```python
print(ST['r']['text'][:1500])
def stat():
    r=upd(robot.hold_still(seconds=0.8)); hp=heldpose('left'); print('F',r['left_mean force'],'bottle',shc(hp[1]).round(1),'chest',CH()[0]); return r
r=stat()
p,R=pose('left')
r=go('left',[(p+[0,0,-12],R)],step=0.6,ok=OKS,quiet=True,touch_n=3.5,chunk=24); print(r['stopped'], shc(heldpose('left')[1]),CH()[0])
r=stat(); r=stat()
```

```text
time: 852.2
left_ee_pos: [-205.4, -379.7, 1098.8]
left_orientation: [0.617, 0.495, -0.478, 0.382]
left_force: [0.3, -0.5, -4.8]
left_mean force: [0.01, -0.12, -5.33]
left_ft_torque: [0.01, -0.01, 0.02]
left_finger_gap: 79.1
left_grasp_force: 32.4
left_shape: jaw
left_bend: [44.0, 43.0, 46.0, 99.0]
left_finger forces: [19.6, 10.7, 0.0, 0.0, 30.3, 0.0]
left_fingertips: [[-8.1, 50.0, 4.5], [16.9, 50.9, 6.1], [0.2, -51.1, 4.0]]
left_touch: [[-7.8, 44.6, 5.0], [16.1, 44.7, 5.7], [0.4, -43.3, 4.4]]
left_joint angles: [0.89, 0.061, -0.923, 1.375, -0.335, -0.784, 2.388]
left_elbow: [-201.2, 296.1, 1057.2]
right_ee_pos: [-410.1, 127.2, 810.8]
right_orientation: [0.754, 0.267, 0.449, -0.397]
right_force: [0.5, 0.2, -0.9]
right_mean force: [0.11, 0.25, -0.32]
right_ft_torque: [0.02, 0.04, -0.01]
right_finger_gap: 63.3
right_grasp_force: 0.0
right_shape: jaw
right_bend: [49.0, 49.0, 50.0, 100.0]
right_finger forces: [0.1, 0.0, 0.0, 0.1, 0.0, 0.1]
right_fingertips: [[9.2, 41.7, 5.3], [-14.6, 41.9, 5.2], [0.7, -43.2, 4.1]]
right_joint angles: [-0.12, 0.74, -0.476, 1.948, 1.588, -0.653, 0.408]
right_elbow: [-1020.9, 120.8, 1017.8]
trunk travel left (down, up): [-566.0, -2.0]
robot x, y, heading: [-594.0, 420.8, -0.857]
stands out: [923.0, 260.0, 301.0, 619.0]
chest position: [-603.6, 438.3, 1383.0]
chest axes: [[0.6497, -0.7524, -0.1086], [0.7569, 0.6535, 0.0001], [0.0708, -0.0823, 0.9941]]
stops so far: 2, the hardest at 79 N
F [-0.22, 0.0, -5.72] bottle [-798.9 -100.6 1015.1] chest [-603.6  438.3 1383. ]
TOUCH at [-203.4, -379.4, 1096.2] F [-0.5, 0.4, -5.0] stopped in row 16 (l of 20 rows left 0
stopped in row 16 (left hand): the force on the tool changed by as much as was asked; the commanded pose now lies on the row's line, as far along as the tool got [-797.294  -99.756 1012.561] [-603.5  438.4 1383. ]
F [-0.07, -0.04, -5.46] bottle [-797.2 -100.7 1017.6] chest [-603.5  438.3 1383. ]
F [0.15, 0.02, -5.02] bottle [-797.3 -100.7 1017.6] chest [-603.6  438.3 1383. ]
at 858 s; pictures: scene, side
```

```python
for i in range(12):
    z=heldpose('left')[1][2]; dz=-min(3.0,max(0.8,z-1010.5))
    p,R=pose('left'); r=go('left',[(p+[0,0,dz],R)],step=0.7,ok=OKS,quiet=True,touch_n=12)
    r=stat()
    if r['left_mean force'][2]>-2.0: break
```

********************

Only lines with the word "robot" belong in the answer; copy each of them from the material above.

    r=upd(robot.hold_still(seconds=0.8)); hp=heldpose('left'); print('F',r['left_mean force'],'bottle',shc(hp[1]).round(1),'chest',CH()[0]); return r
robot x, y, heading: [-594.0, 420.8, -0.857]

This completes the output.